L’homme nomme toujours, comme pour falsifier sa peur, le danger. Aux tornades, il donne des noms d’êtres humains. Comme 2020 lui donne du fil à retorde, il n’a pas su nommer le mal. Il s’est contenté de le nommer par un nom d’extraterrestre. Le Covid-19 ! Voilà l’enfant empoisonné de cette année. Cet enfant est invisible à l’œil nu. Il prend l’homme par la bouche, les narines et les yeux. Tous les orifices possibles lui permettent de se déployer pour bouffer sa proie de l’intérieur. Pourquoi a-t-il oublié les oreilles ? Et un autre orifice naturel que je ne nommerai pas. L’année 2020 est une sacrée catin ! 
Et l’homme, dans sa fausse supériorité face à cette épidémie, n’en fait qu’à sa tête. Pressé de vivre plus vite que la montre, il gonfle la poitrine, comme s’il était invincible, et se découvre face à un virus, autrement plus dangereux que la stupidité humaine. En chopant cette saleté, il la refourgue à ses proches, ses voisins, voire à des inconnus. En toussant. En postillonnant. En touchant un objet. L’homme n’a pas conscience qu’il met en danger sa vie, et la vie d’autrui. Parce qu’il n’y a aucun traitement efficace, pour le moment. Ce corona me rappelle une autre saleté, le VIH. Jusqu’à la mise en place d’un traitement efficace, les morts se comptaient par milliers. Le seul bouclier efficace était de couvrir ; ce qui est demandé aujourd’hui, face à cette épidémie, c’est de sortir couvert, ou masqué, au choix. 

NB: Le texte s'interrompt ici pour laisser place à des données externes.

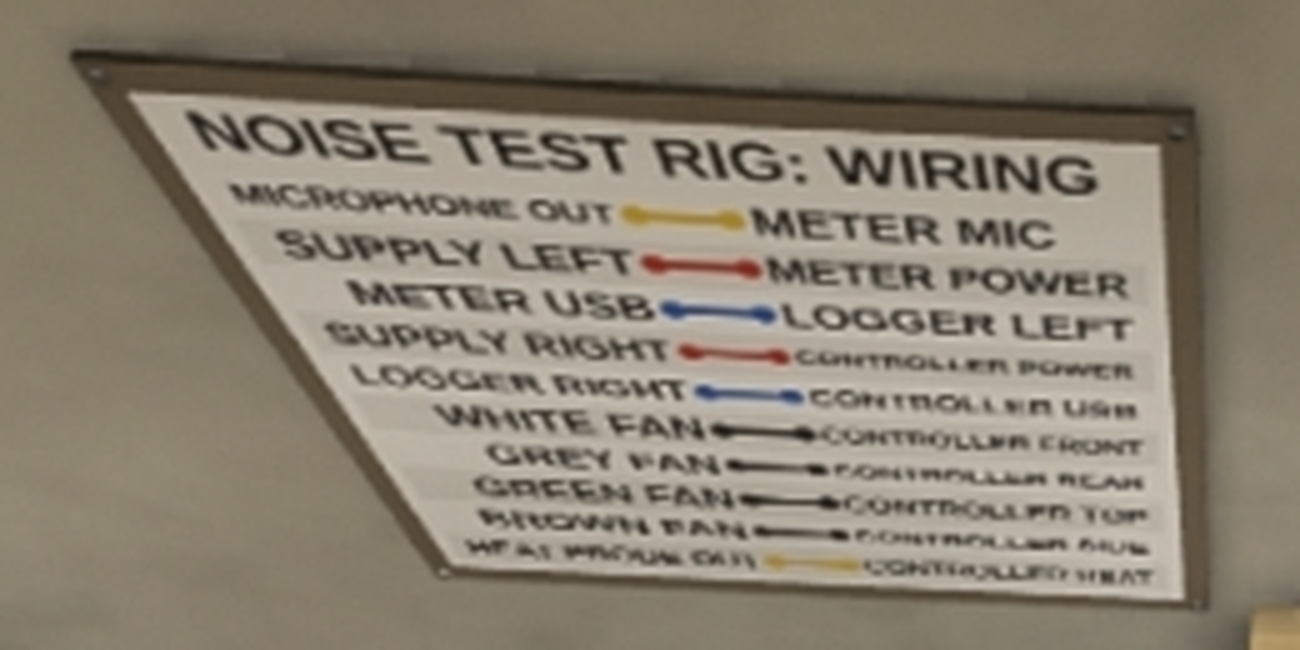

Une voix intérieure ne cesse pas de me houspiller : «Tu es ridicule avec ton masque. Respire la vie à pleines narines. Montre grandement ton sourire, quand tu es content. Je ne vois rien de toi. Tu es caché. Tu es ‘’bavetté.’’ Puis, si tu meurs, tu ne mourras qu’une fois. ‘’Tu ne mourras plus demain’’», selon la belle expression de Anouar Benmalek. Au fond de moi, je commençais à m’énerver. Même si tu sors du plus profond de moi, tu n’es rien ; tu ne représentes rien ; tu n’es qu’une idée vague, sans consistance ; tu n’es qu’un brin d’air ; tu n’appelles aucune conviction. Alors, ta gueule ! Et comme cette année 2020, casse-toi ! Fais-toi silencieux, tu n’as aucune emprise sur ma volonté. Un peu comme ces tarés du ciboulot qui passent leur temps à opposer un déni à une pandémie. 

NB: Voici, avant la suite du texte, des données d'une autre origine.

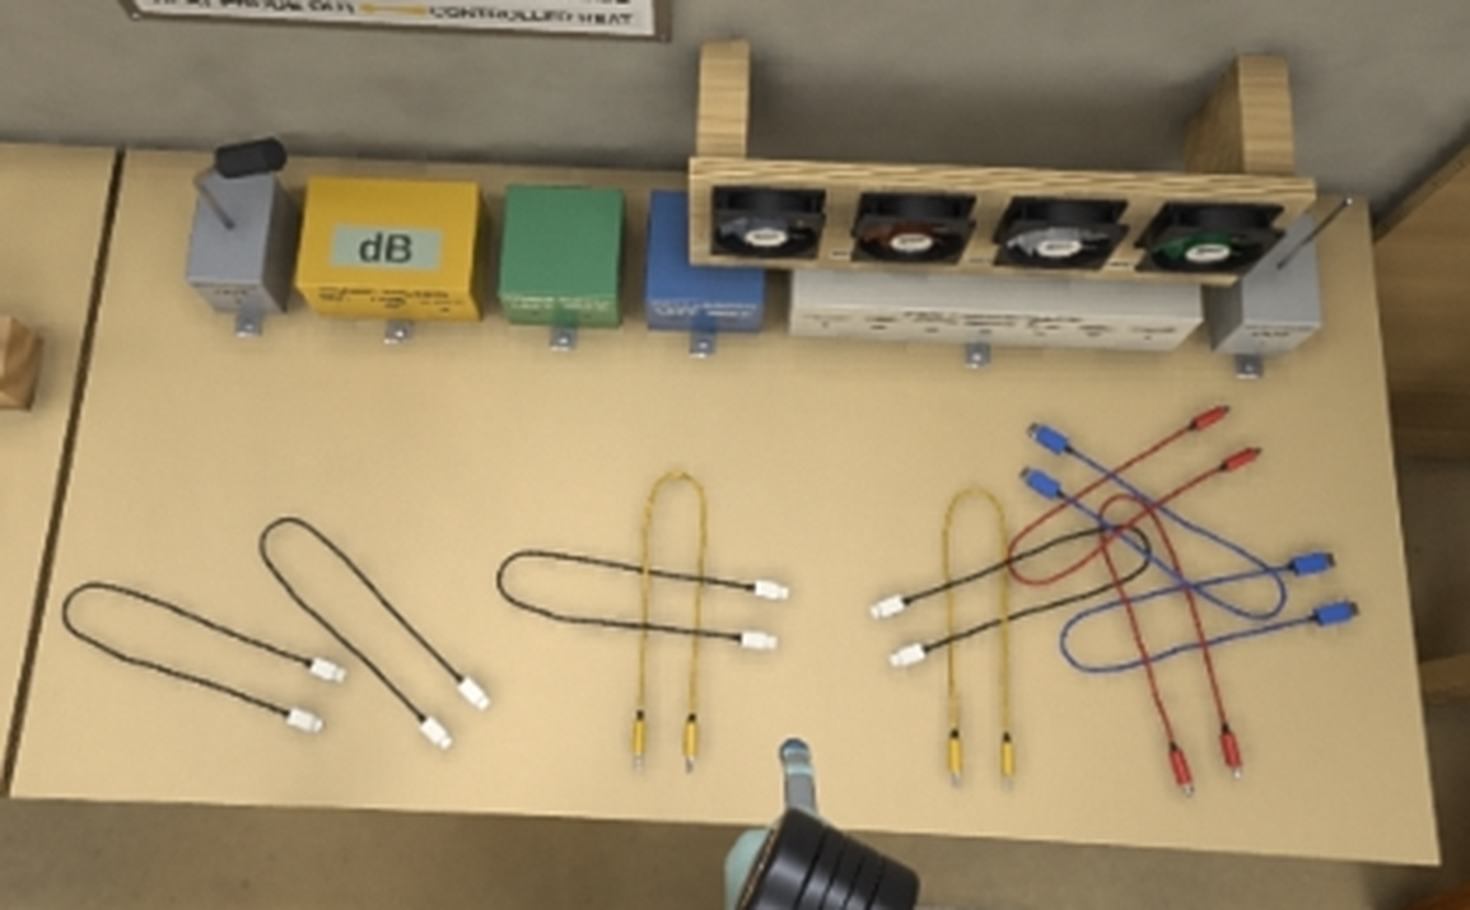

Quoi ? Il ne reste pas grand-chose, cette année s’en ira doucement, mais sûrement. Oui, c’est possible. Sauf qu’elle ne met pas la forme, ni le panache. Elle trémousse du derche ; elle nous nargue ; elle donne du temps au temps. Mon problème justement, c’est ce temps qui fait la nique à une humanité démunie. Oh, je ne m’en fais pas pour les puissants de monde, ils ont les moyens de leur politique. Le pouvoir de l’argent est grand. Le pouvoir du pouvoir l’est tout autant. Les puissants ne meurent pas, ils ne font que s’endormir. J’ai en tête l’aveu d’un ami, aujourd’hui hospitalisé, qui me dit dans un souffle à peine perceptible : « Je suis hospitalisé dans un couloir. » Je ne savais pas quoi lui répondre, sinon de lui demander de tenir bon. Vain réconfort ! Et vaine consolation pour ma caboche qui n’arrête pas de flamber. J’aurais voulu affréter un avion médicalisé et l’évacuer sur le plus grand hôpital du monde. Sauf que je n’ai aucun pouvoir ni celui de l’argent ni celui du pouvoir ; je mets seulement ma tête entre mes mains, regarde le ciel dans son immensité, espérant que cette année 2020 se casse le plus vite. Et qu’un laboratoire de là-bas «nous» trouve un vaccin, demain, pour limiter la casse. Au point où ça va, on n’est pas près de sortir de l’auberge du diable.